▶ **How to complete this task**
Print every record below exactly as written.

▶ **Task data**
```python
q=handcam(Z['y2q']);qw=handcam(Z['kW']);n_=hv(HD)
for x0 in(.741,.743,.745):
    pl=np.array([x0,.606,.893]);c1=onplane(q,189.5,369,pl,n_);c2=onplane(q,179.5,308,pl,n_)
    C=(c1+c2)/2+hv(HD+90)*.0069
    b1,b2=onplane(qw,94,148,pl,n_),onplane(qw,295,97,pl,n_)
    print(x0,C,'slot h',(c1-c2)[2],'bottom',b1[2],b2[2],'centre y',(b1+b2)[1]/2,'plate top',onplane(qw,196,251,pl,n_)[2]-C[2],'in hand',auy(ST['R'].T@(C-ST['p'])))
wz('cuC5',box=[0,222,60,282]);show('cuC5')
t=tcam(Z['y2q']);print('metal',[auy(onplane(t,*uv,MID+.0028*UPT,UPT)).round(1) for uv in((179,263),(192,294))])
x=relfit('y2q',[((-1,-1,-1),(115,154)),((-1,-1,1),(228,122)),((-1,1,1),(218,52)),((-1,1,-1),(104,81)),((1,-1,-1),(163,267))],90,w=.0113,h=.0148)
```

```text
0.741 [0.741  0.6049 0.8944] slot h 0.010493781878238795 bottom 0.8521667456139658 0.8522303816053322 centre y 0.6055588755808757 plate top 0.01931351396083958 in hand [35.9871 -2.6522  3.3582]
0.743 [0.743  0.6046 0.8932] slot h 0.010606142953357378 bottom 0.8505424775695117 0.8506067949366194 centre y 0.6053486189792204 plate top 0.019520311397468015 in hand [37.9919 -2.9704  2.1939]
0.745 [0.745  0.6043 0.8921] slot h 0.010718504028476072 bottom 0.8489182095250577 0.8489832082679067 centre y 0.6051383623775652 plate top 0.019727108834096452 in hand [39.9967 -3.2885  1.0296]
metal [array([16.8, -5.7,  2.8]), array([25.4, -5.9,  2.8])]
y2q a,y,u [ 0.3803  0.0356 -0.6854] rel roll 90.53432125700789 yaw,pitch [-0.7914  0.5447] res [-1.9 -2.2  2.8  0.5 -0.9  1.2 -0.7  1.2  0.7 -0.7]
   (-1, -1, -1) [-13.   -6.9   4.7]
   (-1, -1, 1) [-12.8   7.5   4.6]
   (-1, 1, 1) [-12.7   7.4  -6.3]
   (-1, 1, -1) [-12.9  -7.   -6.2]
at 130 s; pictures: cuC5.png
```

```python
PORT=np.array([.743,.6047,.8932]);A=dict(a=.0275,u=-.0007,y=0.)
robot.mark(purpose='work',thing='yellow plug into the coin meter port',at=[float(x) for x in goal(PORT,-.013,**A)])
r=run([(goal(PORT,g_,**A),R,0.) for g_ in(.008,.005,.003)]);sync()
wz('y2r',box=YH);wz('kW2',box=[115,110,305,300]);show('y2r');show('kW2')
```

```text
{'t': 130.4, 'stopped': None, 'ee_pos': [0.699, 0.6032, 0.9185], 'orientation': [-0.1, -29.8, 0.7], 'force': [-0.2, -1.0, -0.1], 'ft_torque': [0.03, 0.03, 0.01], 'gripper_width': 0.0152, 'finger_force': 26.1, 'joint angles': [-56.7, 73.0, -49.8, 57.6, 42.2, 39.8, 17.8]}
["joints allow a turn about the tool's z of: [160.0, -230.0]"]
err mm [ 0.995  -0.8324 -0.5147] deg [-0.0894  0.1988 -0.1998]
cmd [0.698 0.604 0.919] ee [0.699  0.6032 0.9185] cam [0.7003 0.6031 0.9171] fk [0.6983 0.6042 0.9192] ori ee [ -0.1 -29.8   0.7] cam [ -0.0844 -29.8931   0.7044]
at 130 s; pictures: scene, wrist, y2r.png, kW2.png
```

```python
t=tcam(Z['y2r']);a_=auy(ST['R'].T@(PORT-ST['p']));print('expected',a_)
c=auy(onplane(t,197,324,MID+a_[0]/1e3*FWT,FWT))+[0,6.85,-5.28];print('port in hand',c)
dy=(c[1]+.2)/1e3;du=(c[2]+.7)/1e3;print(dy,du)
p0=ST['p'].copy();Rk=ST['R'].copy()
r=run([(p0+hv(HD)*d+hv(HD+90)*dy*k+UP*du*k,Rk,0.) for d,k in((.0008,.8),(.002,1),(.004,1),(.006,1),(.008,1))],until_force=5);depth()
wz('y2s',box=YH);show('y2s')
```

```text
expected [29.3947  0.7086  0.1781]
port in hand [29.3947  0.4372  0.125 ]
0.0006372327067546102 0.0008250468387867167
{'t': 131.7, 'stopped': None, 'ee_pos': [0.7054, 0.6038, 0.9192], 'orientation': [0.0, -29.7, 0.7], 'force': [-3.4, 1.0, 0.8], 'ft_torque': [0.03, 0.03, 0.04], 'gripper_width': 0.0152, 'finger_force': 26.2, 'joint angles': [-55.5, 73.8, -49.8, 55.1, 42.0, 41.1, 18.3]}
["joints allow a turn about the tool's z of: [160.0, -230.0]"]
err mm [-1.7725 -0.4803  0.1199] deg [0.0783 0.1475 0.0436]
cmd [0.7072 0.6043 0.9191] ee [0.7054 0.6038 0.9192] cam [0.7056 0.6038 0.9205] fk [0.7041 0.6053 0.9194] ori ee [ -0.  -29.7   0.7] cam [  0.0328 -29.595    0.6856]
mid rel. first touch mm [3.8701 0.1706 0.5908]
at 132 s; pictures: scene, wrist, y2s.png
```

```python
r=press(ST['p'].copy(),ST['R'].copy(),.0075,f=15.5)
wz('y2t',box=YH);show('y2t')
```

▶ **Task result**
```python
q=handcam(Z['y2q']);qw=handcam(Z['kW']);n_=hv(HD)
for x0 in(.741,.743,.745):
    pl=np.array([x0,.606,.893]);c1=onplane(q,189.5,369,pl,n_);c2=onplane(q,179.5,308,pl,n_)
    C=(c1+c2)/2+hv(HD+90)*.0069
    b1,b2=onplane(qw,94,148,pl,n_),onplane(qw,295,97,pl,n_)
    print(x0,C,'slot h',(c1-c2)[2],'bottom',b1[2],b2[2],'centre y',(b1+b2)[1]/2,'plate top',onplane(qw,196,251,pl,n_)[2]-C[2],'in hand',auy(ST['R'].T@(C-ST['p'])))
wz('cuC5',box=[0,222,60,282]);show('cuC5')
t=tcam(Z['y2q']);print('metal',[auy(onplane(t,*uv,MID+.0028*UPT,UPT)).round(1) for uv in((179,263),(192,294))])
x=relfit('y2q',[((-1,-1,-1),(115,154)),((-1,-1,1),(228,122)),((-1,1,1),(218,52)),((-1,1,-1),(104,81)),((1,-1,-1),(163,267))],90,w=.0113,h=.0148)
```

```text
0.741 [0.741  0.6049 0.8944] slot h 0.010493781878238795 bottom 0.8521667456139658 0.8522303816053322 centre y 0.6055588755808757 plate top 0.01931351396083958 in hand [35.9871 -2.6522  3.3582]
0.743 [0.743  0.6046 0.8932] slot h 0.010606142953357378 bottom 0.8505424775695117 0.8506067949366194 centre y 0.6053486189792204 plate top 0.019520311397468015 in hand [37.9919 -2.9704  2.1939]
0.745 [0.745  0.6043 0.8921] slot h 0.010718504028476072 bottom 0.8489182095250577 0.8489832082679067 centre y 0.6051383623775652 plate top 0.019727108834096452 in hand [39.9967 -3.2885  1.0296]
metal [array([16.8, -5.7,  2.8]), array([25.4, -5.9,  2.8])]
y2q a,y,u [ 0.3803  0.0356 -0.6854] rel roll 90.53432125700789 yaw,pitch [-0.7914  0.5447] res [-1.9 -2.2  2.8  0.5 -0.9  1.2 -0.7  1.2  0.7 -0.7]
   (-1, -1, -1) [-13.   -6.9   4.7]
   (-1, -1, 1) [-12.8   7.5   4.6]
   (-1, 1, 1) [-12.7   7.4  -6.3]
   (-1, 1, -1) [-12.9  -7.   -6.2]
at 130 s; pictures: cuC5.png
```

```python
PORT=np.array([.743,.6047,.8932]);A=dict(a=.0275,u=-.0007,y=0.)
robot.mark(purpose='work',thing='yellow plug into the coin meter port',at=[float(x) for x in goal(PORT,-.013,**A)])
r=run([(goal(PORT,g_,**A),R,0.) for g_ in(.008,.005,.003)]);sync()
wz('y2r',box=YH);wz('kW2',box=[115,110,305,300]);show('y2r');show('kW2')
```

```text
{'t': 130.4, 'stopped': None, 'ee_pos': [0.699, 0.6032, 0.9185], 'orientation': [-0.1, -29.8, 0.7], 'force': [-0.2, -1.0, -0.1], 'ft_torque': [0.03, 0.03, 0.01], 'gripper_width': 0.0152, 'finger_force': 26.1, 'joint angles': [-56.7, 73.0, -49.8, 57.6, 42.2, 39.8, 17.8]}
["joints allow a turn about the tool's z of: [160.0, -230.0]"]
err mm [ 0.995  -0.8324 -0.5147] deg [-0.0894  0.1988 -0.1998]
cmd [0.698 0.604 0.919] ee [0.699  0.6032 0.9185] cam [0.7003 0.6031 0.9171] fk [0.6983 0.6042 0.9192] ori ee [ -0.1 -29.8   0.7] cam [ -0.0844 -29.8931   0.7044]
at 130 s; pictures: scene, wrist, y2r.png, kW2.png
```

```python
t=tcam(Z['y2r']);a_=auy(ST['R'].T@(PORT-ST['p']));print('expected',a_)
c=auy(onplane(t,197,324,MID+a_[0]/1e3*FWT,FWT))+[0,6.85,-5.28];print('port in hand',c)
dy=(c[1]+.2)/1e3;du=(c[2]+.7)/1e3;print(dy,du)
p0=ST['p'].copy();Rk=ST['R'].copy()
r=run([(p0+hv(HD)*d+hv(HD+90)*dy*k+UP*du*k,Rk,0.) for d,k in((.0008,.8),(.002,1),(.004,1),(.006,1),(.008,1))],until_force=5);depth()
wz('y2s',box=YH);show('y2s')
```

```text
expected [29.3947  0.7086  0.1781]
port in hand [29.3947  0.4372  0.125 ]
0.0006372327067546102 0.0008250468387867167
{'t': 131.7, 'stopped': None, 'ee_pos': [0.7054, 0.6038, 0.9192], 'orientation': [0.0, -29.7, 0.7], 'force': [-3.4, 1.0, 0.8], 'ft_torque': [0.03, 0.03, 0.04], 'gripper_width': 0.0152, 'finger_force': 26.2, 'joint angles': [-55.5, 73.8, -49.8, 55.1, 42.0, 41.1, 18.3]}
["joints allow a turn about the tool's z of: [160.0, -230.0]"]
err mm [-1.7725 -0.4803  0.1199] deg [0.0783 0.1475 0.0436]
cmd [0.7072 0.6043 0.9191] ee [0.7054 0.6038 0.9192] cam [0.7056 0.6038 0.9205] fk [0.7041 0.6053 0.9194] ori ee [ -0.  -29.7   0.7] cam [  0.0328 -29.595    0.6856]
mid rel. first touch mm [3.8701 0.1706 0.5908]
at 132 s; pictures: scene, wrist, y2s.png
```

```python
r=press(ST['p'].copy(),ST['R'].copy(),.0075,f=15.5)
wz('y2t',box=YH);show('y2t')
```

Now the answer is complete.